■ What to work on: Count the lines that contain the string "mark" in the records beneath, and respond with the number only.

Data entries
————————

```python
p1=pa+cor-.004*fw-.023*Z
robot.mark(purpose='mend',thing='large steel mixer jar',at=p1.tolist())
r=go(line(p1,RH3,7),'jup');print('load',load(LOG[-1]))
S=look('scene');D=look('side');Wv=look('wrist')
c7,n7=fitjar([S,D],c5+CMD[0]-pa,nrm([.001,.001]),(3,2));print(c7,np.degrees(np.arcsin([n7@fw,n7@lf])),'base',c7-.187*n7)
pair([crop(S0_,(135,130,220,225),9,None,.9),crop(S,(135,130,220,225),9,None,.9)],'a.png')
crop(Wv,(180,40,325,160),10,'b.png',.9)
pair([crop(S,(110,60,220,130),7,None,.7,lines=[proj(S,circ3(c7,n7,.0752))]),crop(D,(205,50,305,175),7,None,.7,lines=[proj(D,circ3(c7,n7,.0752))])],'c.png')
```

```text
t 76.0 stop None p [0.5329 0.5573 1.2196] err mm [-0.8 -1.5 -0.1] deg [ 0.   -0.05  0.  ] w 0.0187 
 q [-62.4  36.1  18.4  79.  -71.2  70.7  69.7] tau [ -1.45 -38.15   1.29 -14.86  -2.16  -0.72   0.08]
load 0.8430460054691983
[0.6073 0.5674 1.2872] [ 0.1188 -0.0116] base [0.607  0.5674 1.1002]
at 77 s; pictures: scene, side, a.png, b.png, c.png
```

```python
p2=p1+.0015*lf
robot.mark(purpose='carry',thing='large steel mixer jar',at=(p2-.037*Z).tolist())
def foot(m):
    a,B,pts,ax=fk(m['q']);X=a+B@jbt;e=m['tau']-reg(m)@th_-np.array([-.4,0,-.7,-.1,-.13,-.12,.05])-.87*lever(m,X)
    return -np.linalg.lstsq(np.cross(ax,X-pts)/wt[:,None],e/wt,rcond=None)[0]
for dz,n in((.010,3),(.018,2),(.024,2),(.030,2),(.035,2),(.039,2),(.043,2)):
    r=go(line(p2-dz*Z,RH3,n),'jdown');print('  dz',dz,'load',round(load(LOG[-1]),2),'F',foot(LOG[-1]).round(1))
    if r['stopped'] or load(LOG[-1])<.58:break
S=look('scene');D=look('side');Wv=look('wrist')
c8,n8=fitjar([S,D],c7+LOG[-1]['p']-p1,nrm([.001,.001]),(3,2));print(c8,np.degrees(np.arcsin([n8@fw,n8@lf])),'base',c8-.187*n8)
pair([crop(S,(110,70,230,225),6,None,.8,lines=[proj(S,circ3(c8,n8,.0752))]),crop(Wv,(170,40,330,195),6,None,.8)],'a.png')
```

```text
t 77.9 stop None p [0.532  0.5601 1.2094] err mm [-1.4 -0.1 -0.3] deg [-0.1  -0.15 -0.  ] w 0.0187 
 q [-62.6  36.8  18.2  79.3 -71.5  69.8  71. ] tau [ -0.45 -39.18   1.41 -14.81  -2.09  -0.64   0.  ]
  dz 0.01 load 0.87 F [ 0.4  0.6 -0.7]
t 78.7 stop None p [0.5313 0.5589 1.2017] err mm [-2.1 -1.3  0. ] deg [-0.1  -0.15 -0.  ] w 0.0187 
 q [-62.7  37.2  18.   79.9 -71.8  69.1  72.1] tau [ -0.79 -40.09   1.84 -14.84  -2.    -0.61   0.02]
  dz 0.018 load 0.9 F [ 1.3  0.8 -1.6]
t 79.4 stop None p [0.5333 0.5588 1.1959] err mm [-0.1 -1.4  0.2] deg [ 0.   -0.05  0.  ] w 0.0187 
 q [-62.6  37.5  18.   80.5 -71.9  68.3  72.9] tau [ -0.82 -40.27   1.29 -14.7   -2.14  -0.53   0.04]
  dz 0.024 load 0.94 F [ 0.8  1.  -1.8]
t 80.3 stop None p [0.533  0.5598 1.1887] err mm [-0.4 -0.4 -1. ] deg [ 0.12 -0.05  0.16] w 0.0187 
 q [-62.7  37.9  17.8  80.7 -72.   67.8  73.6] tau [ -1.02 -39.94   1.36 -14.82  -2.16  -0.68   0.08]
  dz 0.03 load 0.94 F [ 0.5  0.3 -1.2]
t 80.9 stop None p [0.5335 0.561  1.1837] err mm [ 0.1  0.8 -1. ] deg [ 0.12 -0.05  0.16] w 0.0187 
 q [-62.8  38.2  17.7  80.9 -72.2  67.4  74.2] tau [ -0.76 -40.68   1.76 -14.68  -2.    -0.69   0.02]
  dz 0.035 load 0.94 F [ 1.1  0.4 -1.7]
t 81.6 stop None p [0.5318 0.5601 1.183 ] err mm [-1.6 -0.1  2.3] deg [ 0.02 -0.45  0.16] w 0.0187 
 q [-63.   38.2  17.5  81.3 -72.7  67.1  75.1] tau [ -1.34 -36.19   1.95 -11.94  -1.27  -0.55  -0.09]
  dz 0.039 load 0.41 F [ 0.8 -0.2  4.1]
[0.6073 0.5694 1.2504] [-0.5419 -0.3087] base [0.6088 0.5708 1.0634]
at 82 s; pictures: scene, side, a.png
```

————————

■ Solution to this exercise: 2